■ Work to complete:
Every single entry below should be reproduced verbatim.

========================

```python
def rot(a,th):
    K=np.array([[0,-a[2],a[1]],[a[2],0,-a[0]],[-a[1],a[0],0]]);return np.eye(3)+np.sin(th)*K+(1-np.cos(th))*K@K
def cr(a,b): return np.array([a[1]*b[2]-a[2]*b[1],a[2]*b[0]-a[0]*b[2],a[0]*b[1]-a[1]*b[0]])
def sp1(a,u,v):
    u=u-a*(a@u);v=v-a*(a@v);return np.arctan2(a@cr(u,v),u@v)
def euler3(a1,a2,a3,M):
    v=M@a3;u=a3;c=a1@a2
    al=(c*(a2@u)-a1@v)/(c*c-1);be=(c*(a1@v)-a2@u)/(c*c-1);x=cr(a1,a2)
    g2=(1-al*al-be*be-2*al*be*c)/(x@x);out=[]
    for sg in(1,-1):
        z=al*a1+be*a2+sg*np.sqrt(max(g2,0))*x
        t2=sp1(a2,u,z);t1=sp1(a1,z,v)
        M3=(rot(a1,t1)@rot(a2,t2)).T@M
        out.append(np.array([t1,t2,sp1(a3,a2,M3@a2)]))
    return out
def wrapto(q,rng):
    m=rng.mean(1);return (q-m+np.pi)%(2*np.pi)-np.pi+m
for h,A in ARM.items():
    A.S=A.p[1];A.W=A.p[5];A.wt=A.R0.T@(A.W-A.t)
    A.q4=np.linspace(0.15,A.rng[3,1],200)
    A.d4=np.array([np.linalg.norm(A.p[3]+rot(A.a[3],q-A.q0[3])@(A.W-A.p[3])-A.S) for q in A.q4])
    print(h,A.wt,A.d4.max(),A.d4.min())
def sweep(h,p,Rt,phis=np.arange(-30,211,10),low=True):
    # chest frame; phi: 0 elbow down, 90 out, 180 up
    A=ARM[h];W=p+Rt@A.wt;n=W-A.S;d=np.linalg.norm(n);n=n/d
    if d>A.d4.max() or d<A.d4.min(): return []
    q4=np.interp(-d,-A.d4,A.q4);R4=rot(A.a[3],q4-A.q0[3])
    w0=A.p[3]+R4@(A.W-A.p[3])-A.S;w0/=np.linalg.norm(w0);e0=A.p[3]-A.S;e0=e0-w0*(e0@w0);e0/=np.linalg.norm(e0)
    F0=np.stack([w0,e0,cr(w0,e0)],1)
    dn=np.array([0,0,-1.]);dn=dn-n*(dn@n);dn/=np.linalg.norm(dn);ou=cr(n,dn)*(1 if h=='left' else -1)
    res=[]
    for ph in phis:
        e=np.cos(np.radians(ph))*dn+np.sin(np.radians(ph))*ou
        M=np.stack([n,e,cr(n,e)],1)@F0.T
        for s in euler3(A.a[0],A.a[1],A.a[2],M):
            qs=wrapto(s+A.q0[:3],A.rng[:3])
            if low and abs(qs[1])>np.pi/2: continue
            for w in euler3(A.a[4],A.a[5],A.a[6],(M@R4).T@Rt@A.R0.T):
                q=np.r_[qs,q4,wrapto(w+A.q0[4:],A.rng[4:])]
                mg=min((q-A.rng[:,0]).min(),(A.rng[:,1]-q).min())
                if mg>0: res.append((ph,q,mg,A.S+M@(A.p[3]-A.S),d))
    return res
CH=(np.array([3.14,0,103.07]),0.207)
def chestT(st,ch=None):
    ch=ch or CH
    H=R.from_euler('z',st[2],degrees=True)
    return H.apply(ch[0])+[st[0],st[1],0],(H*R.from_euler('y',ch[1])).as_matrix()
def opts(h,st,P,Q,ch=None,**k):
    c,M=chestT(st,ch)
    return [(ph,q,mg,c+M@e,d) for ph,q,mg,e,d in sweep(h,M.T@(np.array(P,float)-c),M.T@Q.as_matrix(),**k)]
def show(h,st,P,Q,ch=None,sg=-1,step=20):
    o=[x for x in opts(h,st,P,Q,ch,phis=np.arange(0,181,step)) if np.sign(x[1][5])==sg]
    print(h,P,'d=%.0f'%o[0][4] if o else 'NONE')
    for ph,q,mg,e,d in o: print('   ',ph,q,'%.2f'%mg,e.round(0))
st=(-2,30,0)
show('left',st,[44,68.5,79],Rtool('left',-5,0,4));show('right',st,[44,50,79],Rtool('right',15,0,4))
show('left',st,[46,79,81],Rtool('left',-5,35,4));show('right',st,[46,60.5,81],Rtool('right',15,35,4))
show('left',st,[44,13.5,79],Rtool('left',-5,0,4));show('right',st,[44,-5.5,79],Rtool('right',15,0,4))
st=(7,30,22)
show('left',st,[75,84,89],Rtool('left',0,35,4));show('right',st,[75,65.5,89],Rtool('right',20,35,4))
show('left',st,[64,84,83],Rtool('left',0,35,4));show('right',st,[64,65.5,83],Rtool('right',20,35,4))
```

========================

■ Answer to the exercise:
```python
def rot(a,th):
    K=np.array([[0,-a[2],a[1]],[a[2],0,-a[0]],[-a[1],a[0],0]]);return np.eye(3)+np.sin(th)*K+(1-np.cos(th))*K@K
def cr(a,b): return np.array([a[1]*b[2]-a[2]*b[1],a[2]*b[0]-a[0]*b[2],a[0]*b[1]-a[1]*b[0]])
def sp1(a,u,v):
    u=u-a*(a@u);v=v-a*(a@v);return np.arctan2(a@cr(u,v),u@v)
def euler3(a1,a2,a3,M):
    v=M@a3;u=a3;c=a1@a2
    al=(c*(a2@u)-a1@v)/(c*c-1);be=(c*(a1@v)-a2@u)/(c*c-1);x=cr(a1,a2)
    g2=(1-al*al-be*be-2*al*be*c)/(x@x);out=[]
    for sg in(1,-1):
        z=al*a1+be*a2+sg*np.sqrt(max(g2,0))*x
        t2=sp1(a2,u,z);t1=sp1(a1,z,v)
        M3=(rot(a1,t1)@rot(a2,t2)).T@M
        out.append(np.array([t1,t2,sp1(a3,a2,M3@a2)]))
    return out
def wrapto(q,rng):
    m=rng.mean(1);return (q-m+np.pi)%(2*np.pi)-np.pi+m
for h,A in ARM.items():
    A.S=A.p[1];A.W=A.p[5];A.wt=A.R0.T@(A.W-A.t)
    A.q4=np.linspace(0.15,A.rng[3,1],200)
    A.d4=np.array([np.linalg.norm(A.p[3]+rot(A.a[3],q-A.q0[3])@(A.W-A.p[3])-A.S) for q in A.q4])
    print(h,A.wt,A.d4.max(),A.d4.min())
def sweep(h,p,Rt,phis=np.arange(-30,211,10),low=True):
    # chest frame; phi: 0 elbow down, 90 out, 180 up
    A=ARM[h];W=p+Rt@A.wt;n=W-A.S;d=np.linalg.norm(n);n=n/d
    if d>A.d4.max() or d<A.d4.min(): return []
    q4=np.interp(-d,-A.d4,A.q4);R4=rot(A.a[3],q4-A.q0[3])
    w0=A.p[3]+R4@(A.W-A.p[3])-A.S;w0/=np.linalg.norm(w0);e0=A.p[3]-A.S;e0=e0-w0*(e0@w0);e0/=np.linalg.norm(e0)
    F0=np.stack([w0,e0,cr(w0,e0)],1)
    dn=np.array([0,0,-1.]);dn=dn-n*(dn@n);dn/=np.linalg.norm(dn);ou=cr(n,dn)*(1 if h=='left' else -1)
    res=[]
    for ph in phis:
        e=np.cos(np.radians(ph))*dn+np.sin(np.radians(ph))*ou
        M=np.stack([n,e,cr(n,e)],1)@F0.T
        for s in euler3(A.a[0],A.a[1],A.a[2],M):
            qs=wrapto(s+A.q0[:3],A.rng[:3])
            if low and abs(qs[1])>np.pi/2: continue
            for w in euler3(A.a[4],A.a[5],A.a[6],(M@R4).T@Rt@A.R0.T):
                q=np.r_[qs,q4,wrapto(w+A.q0[4:],A.rng[4:])]
                mg=min((q-A.rng[:,0]).min(),(A.rng[:,1]-q).min())
                if mg>0: res.append((ph,q,mg,A.S+M@(A.p[3]-A.S),d))
    return res
CH=(np.array([3.14,0,103.07]),0.207)
def chestT(st,ch=None):
    ch=ch or CH
    H=R.from_euler('z',st[2],degrees=True)
    return H.apply(ch[0])+[st[0],st[1],0],(H*R.from_euler('y',ch[1])).as_matrix()
def opts(h,st,P,Q,ch=None,**k):
    c,M=chestT(st,ch)
    return [(ph,q,mg,c+M@e,d) for ph,q,mg,e,d in sweep(h,M.T@(np.array(P,float)-c),M.T@Q.as_matrix(),**k)]
def show(h,st,P,Q,ch=None,sg=-1,step=20):
    o=[x for x in opts(h,st,P,Q,ch,phis=np.arange(0,181,step)) if np.sign(x[1][5])==sg]
    print(h,P,'d=%.0f'%o[0][4] if o else 'NONE')
    for ph,q,mg,e,d in o: print('   ',ph,q,'%.2f'%mg,e.round(0))
st=(-2,30,0)
show('left',st,[44,68.5,79],Rtool('left',-5,0,4));show('right',st,[44,50,79],Rtool('right',15,0,4))
show('left',st,[46,79,81],Rtool('left',-5,35,4));show('right',st,[46,60.5,81],Rtool('right',15,35,4))
show('left',st,[44,13.5,79],Rtool('left',-5,0,4));show('right',st,[44,-5.5,79],Rtool('right',15,0,4))
st=(7,30,22)
show('left',st,[75,84,89],Rtool('left',0,35,4));show('right',st,[75,65.5,89],Rtool('right',20,35,4))
show('left',st,[64,84,83],Rtool('left',0,35,4));show('right',st,[64,65.5,83],Rtool('right',20,35,4))
```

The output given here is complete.